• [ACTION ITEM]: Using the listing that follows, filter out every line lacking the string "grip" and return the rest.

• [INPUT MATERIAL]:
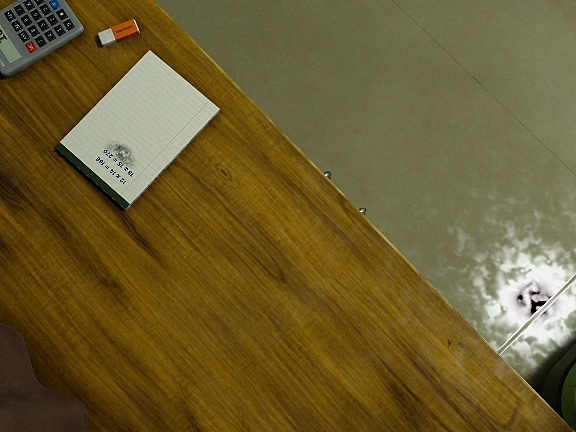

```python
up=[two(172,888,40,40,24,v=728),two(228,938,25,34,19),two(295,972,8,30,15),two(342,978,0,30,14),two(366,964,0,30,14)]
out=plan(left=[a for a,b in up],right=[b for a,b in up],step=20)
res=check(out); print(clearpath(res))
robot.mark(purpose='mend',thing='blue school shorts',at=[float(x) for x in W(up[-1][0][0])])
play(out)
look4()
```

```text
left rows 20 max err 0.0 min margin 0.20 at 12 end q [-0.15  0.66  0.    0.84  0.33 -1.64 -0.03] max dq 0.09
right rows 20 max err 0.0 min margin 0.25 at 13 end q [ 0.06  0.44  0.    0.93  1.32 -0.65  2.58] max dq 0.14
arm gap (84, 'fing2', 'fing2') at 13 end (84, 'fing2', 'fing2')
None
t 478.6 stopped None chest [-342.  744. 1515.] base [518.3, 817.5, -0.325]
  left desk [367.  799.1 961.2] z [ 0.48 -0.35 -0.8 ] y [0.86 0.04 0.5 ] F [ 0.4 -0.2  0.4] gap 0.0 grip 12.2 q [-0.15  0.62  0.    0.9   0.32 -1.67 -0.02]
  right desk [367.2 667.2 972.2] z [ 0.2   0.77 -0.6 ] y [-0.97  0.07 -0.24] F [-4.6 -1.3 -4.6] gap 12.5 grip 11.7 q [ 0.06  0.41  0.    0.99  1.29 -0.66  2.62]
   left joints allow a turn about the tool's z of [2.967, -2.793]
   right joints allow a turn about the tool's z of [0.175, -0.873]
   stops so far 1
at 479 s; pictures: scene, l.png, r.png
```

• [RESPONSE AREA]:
  left desk [367.  799.1 961.2] z [ 0.48 -0.35 -0.8 ] y [0.86 0.04 0.5 ] F [ 0.4 -0.2  0.4] gap 0.0 grip 12.2 q [-0.15  0.62  0.    0.9   0.32 -1.67 -0.02]
  right desk [367.2 667.2 972.2] z [ 0.2   0.77 -0.6 ] y [-0.97  0.07 -0.24] F [-4.6 -1.3 -4.6] gap 12.5 grip 11.7 q [ 0.06  0.41  0.    0.99  1.29 -0.66  2.62]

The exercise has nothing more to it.